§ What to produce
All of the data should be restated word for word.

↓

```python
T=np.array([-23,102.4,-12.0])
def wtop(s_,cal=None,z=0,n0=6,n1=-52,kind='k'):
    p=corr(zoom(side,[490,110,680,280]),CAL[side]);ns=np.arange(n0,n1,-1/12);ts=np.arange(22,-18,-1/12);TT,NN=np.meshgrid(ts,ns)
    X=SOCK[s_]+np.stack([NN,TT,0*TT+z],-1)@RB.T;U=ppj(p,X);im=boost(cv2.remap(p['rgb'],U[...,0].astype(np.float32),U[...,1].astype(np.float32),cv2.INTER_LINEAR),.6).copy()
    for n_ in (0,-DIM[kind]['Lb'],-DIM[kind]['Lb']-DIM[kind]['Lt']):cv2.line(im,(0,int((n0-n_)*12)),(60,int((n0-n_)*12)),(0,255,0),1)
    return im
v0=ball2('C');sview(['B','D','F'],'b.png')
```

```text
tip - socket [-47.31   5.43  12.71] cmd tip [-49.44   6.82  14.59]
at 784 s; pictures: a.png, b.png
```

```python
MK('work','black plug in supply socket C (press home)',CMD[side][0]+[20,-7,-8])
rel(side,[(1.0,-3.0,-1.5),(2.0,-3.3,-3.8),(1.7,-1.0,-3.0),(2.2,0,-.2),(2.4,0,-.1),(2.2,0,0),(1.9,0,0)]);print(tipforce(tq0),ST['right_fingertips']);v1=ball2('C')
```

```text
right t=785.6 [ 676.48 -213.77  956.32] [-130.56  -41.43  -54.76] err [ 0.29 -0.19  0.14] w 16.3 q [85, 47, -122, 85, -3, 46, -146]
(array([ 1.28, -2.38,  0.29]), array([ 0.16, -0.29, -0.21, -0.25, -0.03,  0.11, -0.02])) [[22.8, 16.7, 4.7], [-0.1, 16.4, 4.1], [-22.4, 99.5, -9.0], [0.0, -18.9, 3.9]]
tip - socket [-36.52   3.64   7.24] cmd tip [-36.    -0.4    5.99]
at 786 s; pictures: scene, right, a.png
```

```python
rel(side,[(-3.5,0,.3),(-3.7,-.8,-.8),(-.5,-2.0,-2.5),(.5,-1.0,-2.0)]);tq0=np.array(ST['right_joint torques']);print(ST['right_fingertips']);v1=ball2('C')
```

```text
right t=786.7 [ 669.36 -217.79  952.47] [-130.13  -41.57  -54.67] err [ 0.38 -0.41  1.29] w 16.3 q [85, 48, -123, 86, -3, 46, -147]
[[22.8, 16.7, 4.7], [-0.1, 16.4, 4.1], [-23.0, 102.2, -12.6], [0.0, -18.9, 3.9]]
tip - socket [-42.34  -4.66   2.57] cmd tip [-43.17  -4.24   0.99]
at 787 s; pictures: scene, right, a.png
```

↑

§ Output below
```python
T=np.array([-23,102.4,-12.0])
def wtop(s_,cal=None,z=0,n0=6,n1=-52,kind='k'):
    p=corr(zoom(side,[490,110,680,280]),CAL[side]);ns=np.arange(n0,n1,-1/12);ts=np.arange(22,-18,-1/12);TT,NN=np.meshgrid(ts,ns)
    X=SOCK[s_]+np.stack([NN,TT,0*TT+z],-1)@RB.T;U=ppj(p,X);im=boost(cv2.remap(p['rgb'],U[...,0].astype(np.float32),U[...,1].astype(np.float32),cv2.INTER_LINEAR),.6).copy()
    for n_ in (0,-DIM[kind]['Lb'],-DIM[kind]['Lb']-DIM[kind]['Lt']):cv2.line(im,(0,int((n0-n_)*12)),(60,int((n0-n_)*12)),(0,255,0),1)
    return im
v0=ball2('C');sview(['B','D','F'],'b.png')
```

```text
tip - socket [-47.31   5.43  12.71] cmd tip [-49.44   6.82  14.59]
at 784 s; pictures: a.png, b.png
```

```python
MK('work','black plug in supply socket C (press home)',CMD[side][0]+[20,-7,-8])
rel(side,[(1.0,-3.0,-1.5),(2.0,-3.3,-3.8),(1.7,-1.0,-3.0),(2.2,0,-.2),(2.4,0,-.1),(2.2,0,0),(1.9,0,0)]);print(tipforce(tq0),ST['right_fingertips']);v1=ball2('C')
```

```text
right t=785.6 [ 676.48 -213.77  956.32] [-130.56  -41.43  -54.76] err [ 0.29 -0.19  0.14] w 16.3 q [85, 47, -122, 85, -3, 46, -146]
(array([ 1.28, -2.38,  0.29]), array([ 0.16, -0.29, -0.21, -0.25, -0.03,  0.11, -0.02])) [[22.8, 16.7, 4.7], [-0.1, 16.4, 4.1], [-22.4, 99.5, -9.0], [0.0, -18.9, 3.9]]
tip - socket [-36.52   3.64   7.24] cmd tip [-36.    -0.4    5.99]
at 786 s; pictures: scene, right, a.png
```

```python
rel(side,[(-3.5,0,.3),(-3.7,-.8,-.8),(-.5,-2.0,-2.5),(.5,-1.0,-2.0)]);tq0=np.array(ST['right_joint torques']);print(ST['right_fingertips']);v1=ball2('C')
```

```text
right t=786.7 [ 669.36 -217.79  952.47] [-130.13  -41.57  -54.67] err [ 0.38 -0.41  1.29] w 16.3 q [85, 48, -123, 86, -3, 46, -147]
[[22.8, 16.7, 4.7], [-0.1, 16.4, 4.1], [-23.0, 102.2, -12.6], [0.0, -18.9, 3.9]]
tip - socket [-42.34  -4.66   2.57] cmd tip [-43.17  -4.24   0.99]
at 787 s; pictures: scene, right, a.png
```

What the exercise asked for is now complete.